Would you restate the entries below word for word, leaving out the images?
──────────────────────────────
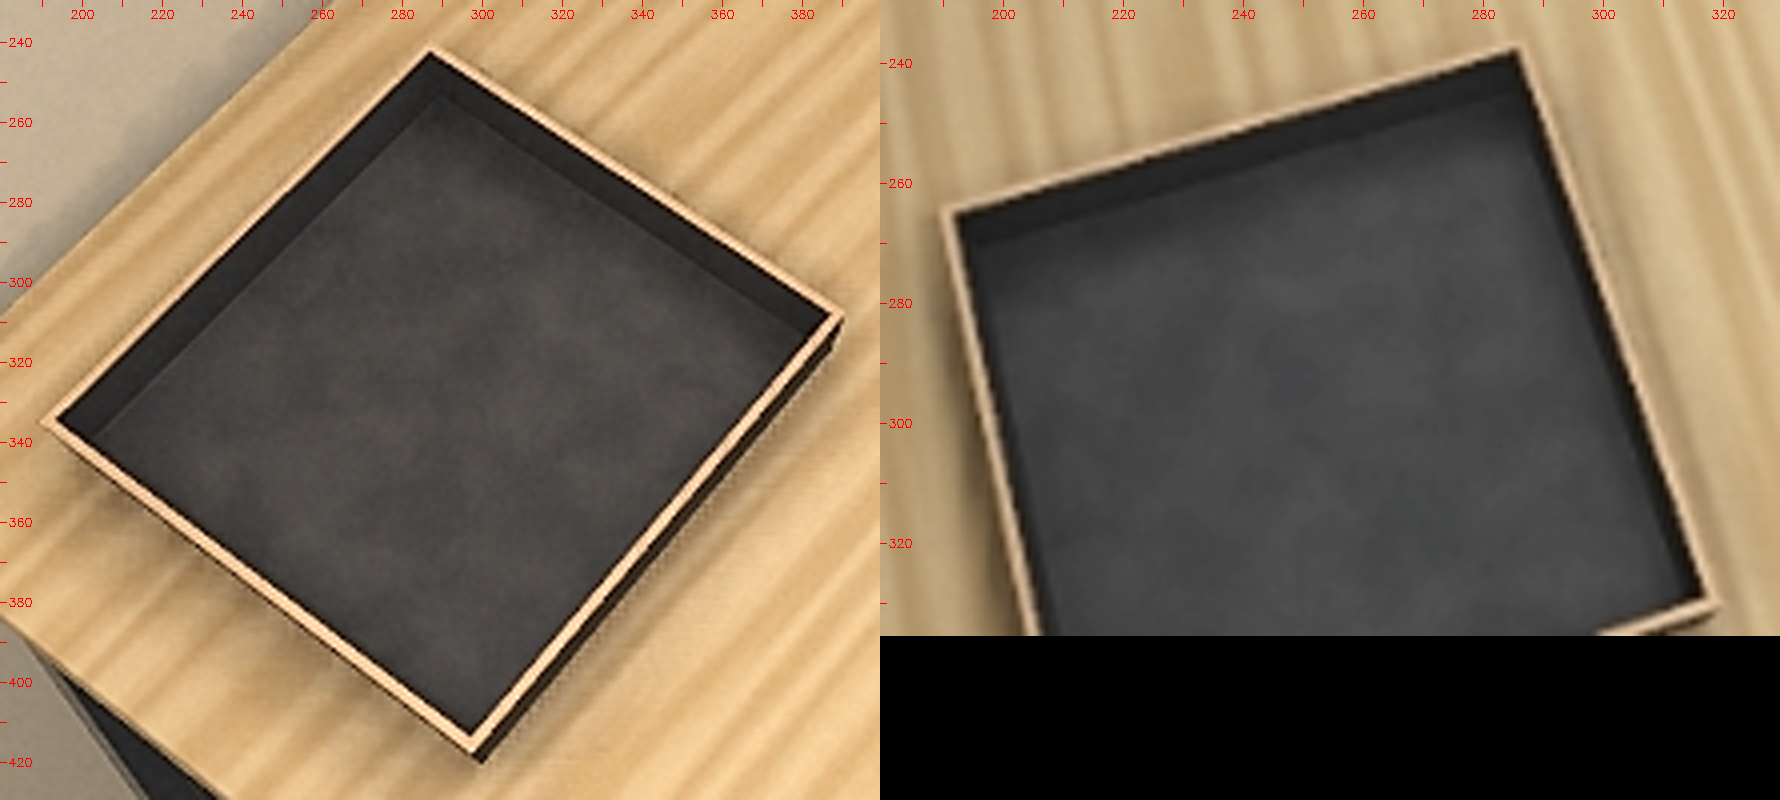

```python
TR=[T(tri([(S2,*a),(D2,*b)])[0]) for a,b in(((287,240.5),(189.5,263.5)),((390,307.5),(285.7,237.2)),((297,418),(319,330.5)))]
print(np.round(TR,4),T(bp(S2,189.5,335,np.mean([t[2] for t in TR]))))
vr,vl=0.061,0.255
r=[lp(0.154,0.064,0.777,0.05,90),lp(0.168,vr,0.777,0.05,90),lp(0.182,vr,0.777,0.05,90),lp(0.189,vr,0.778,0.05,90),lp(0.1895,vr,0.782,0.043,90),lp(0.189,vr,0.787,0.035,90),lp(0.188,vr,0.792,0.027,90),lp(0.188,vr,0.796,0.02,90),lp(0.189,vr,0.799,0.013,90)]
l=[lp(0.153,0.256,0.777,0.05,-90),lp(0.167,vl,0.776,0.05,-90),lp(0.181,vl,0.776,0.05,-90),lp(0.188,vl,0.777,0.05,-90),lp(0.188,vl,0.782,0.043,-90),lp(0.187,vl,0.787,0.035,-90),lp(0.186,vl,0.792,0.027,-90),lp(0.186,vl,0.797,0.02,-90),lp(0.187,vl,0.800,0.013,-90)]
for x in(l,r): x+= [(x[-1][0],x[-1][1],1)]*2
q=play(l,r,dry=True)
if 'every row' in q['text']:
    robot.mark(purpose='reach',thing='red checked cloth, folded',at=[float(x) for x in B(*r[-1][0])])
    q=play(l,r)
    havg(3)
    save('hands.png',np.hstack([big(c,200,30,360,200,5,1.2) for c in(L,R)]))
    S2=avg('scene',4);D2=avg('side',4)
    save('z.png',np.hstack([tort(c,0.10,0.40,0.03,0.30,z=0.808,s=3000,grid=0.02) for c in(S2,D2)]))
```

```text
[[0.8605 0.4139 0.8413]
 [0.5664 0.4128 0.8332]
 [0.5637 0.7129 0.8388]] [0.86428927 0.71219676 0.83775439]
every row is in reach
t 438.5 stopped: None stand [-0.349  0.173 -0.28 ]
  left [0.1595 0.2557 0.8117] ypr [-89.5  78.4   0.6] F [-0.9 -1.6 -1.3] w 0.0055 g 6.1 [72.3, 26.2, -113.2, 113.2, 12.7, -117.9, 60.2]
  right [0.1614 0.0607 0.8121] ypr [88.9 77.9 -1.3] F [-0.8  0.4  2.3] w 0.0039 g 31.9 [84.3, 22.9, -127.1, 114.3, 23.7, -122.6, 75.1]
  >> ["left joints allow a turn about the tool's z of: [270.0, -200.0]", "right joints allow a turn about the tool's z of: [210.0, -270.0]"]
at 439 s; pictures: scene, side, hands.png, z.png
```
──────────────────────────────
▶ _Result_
```python
TR=[T(tri([(S2,*a),(D2,*b)])[0]) for a,b in(((287,240.5),(189.5,263.5)),((390,307.5),(285.7,237.2)),((297,418),(319,330.5)))]
print(np.round(TR,4),T(bp(S2,189.5,335,np.mean([t[2] for t in TR]))))
vr,vl=0.061,0.255
r=[lp(0.154,0.064,0.777,0.05,90),lp(0.168,vr,0.777,0.05,90),lp(0.182,vr,0.777,0.05,90),lp(0.189,vr,0.778,0.05,90),lp(0.1895,vr,0.782,0.043,90),lp(0.189,vr,0.787,0.035,90),lp(0.188,vr,0.792,0.027,90),lp(0.188,vr,0.796,0.02,90),lp(0.189,vr,0.799,0.013,90)]
l=[lp(0.153,0.256,0.777,0.05,-90),lp(0.167,vl,0.776,0.05,-90),lp(0.181,vl,0.776,0.05,-90),lp(0.188,vl,0.777,0.05,-90),lp(0.188,vl,0.782,0.043,-90),lp(0.187,vl,0.787,0.035,-90),lp(0.186,vl,0.792,0.027,-90),lp(0.186,vl,0.797,0.02,-90),lp(0.187,vl,0.800,0.013,-90)]
for x in(l,r): x+= [(x[-1][0],x[-1][1],1)]*2
q=play(l,r,dry=True)
if 'every row' in q['text']:
    robot.mark(purpose='reach',thing='red checked cloth, folded',at=[float(x) for x in B(*r[-1][0])])
    q=play(l,r)
    havg(3)
    save('hands.png',np.hstack([big(c,200,30,360,200,5,1.2) for c in(L,R)]))
    S2=avg('scene',4);D2=avg('side',4)
    save('z.png',np.hstack([tort(c,0.10,0.40,0.03,0.30,z=0.808,s=3000,grid=0.02) for c in(S2,D2)]))
```

```text
[[0.8605 0.4139 0.8413]
 [0.5664 0.4128 0.8332]
 [0.5637 0.7129 0.8388]] [0.86428927 0.71219676 0.83775439]
every row is in reach
t 438.5 stopped: None stand [-0.349  0.173 -0.28 ]
  left [0.1595 0.2557 0.8117] ypr [-89.5  78.4   0.6] F [-0.9 -1.6 -1.3] w 0.0055 g 6.1 [72.3, 26.2, -113.2, 113.2, 12.7, -117.9, 60.2]
  right [0.1614 0.0607 0.8121] ypr [88.9 77.9 -1.3] F [-0.8  0.4  2.3] w 0.0039 g 31.9 [84.3, 22.9, -127.1, 114.3, 23.7, -122.6, 75.1]
  >> ["left joints allow a turn about the tool's z of: [270.0, -200.0]", "right joints allow a turn about the tool's z of: [210.0, -270.0]"]
at 439 s; pictures: scene, side, hands.png, z.png
```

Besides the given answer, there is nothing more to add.